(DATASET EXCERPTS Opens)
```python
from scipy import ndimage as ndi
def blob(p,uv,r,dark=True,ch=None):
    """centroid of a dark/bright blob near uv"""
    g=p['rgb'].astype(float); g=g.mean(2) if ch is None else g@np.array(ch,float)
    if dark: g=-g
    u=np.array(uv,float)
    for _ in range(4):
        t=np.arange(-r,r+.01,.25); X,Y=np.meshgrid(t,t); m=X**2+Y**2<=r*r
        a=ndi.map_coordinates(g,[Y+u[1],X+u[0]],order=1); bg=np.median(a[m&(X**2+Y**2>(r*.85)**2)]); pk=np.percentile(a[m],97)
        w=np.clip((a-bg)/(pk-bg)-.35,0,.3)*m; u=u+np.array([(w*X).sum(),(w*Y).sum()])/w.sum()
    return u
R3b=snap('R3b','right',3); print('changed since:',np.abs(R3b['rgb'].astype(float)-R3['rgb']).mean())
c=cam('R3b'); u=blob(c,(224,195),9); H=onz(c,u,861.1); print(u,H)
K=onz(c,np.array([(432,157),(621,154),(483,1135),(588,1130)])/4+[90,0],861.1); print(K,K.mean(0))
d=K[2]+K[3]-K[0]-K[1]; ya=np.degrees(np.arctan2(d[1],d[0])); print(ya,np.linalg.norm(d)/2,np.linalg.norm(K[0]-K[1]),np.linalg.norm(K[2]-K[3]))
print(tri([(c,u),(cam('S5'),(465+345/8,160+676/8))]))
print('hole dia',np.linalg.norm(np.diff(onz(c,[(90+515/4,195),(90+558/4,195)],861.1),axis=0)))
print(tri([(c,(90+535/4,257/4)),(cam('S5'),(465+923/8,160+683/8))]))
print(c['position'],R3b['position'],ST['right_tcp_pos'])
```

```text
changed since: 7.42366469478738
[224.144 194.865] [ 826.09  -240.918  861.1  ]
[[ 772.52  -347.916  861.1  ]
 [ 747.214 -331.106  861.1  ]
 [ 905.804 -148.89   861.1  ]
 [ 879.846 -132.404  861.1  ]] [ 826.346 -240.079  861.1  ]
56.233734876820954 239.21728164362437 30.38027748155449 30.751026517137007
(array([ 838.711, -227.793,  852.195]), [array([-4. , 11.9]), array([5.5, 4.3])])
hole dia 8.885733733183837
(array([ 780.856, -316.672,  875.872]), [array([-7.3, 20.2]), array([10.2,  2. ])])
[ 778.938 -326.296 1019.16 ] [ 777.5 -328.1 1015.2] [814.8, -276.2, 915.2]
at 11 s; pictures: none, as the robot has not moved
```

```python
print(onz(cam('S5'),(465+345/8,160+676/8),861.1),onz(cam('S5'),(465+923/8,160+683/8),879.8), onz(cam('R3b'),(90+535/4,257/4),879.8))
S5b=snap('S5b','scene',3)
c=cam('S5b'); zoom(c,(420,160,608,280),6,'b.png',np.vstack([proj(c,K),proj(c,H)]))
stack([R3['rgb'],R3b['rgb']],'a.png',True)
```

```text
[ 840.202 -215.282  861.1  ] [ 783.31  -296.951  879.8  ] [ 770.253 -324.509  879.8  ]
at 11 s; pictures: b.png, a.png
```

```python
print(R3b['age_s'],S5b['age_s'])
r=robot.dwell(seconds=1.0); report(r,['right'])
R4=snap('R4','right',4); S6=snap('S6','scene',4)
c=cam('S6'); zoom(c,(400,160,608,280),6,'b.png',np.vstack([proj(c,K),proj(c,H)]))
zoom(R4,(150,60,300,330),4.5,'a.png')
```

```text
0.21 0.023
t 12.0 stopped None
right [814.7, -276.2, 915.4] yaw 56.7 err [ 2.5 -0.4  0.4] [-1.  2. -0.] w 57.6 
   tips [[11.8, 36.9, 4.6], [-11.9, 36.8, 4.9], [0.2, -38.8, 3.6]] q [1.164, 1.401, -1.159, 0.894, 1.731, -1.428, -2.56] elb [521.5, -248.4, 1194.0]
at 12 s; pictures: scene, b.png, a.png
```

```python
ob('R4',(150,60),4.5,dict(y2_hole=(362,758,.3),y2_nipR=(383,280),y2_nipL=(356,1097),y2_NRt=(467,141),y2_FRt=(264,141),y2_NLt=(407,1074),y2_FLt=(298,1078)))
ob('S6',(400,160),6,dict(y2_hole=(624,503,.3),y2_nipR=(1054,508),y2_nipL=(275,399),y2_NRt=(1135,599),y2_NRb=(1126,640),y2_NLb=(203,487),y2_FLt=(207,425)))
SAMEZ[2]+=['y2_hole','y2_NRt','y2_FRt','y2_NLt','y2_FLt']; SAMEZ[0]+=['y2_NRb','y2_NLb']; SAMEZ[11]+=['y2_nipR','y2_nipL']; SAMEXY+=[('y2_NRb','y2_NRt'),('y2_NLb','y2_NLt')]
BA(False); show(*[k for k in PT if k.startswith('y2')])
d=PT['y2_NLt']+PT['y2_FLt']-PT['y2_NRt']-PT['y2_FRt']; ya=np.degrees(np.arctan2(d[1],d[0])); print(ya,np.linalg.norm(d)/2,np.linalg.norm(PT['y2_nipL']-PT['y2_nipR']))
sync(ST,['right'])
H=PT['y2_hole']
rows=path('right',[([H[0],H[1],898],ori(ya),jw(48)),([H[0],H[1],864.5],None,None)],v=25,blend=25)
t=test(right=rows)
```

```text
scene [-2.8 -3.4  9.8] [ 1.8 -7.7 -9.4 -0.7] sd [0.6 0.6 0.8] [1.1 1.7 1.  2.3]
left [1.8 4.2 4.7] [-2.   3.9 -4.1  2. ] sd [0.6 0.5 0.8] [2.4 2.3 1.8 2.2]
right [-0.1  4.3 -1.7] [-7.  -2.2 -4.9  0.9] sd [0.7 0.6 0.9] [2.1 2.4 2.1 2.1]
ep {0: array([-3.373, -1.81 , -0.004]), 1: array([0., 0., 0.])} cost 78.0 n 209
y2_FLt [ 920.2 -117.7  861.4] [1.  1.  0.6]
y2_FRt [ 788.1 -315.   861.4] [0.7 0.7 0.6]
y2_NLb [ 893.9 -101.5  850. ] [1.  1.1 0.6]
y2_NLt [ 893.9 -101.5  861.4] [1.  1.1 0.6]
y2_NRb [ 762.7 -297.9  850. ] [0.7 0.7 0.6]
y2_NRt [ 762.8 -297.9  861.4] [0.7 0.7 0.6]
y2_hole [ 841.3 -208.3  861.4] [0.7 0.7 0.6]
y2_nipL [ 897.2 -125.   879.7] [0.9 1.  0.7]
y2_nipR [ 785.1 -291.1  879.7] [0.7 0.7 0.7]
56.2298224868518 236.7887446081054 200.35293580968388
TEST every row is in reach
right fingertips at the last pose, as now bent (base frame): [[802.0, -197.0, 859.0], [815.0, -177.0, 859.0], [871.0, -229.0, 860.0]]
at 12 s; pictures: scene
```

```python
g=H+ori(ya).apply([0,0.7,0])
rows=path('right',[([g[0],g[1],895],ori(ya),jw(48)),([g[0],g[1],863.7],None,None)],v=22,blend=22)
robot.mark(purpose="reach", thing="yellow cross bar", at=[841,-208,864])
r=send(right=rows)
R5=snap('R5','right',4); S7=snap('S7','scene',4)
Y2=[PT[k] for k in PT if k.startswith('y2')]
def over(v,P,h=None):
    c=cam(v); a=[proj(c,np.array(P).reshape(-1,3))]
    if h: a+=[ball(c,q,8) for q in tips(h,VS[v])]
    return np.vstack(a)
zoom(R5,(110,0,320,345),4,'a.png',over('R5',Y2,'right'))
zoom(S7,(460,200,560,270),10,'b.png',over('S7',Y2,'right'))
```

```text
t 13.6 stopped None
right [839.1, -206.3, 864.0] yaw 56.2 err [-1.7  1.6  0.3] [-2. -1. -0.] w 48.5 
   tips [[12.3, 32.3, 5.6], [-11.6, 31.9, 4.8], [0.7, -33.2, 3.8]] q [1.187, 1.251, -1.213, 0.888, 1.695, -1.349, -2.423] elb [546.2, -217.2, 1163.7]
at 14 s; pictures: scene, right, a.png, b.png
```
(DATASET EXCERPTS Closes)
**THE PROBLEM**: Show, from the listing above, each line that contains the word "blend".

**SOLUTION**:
rows=path('right',[([H[0],H[1],898],ori(ya),jw(48)),([H[0],H[1],864.5],None,None)],v=25,blend=25)
rows=path('right',[([g[0],g[1],895],ori(ya),jw(48)),([g[0],g[1],863.7],None,None)],v=22,blend=22)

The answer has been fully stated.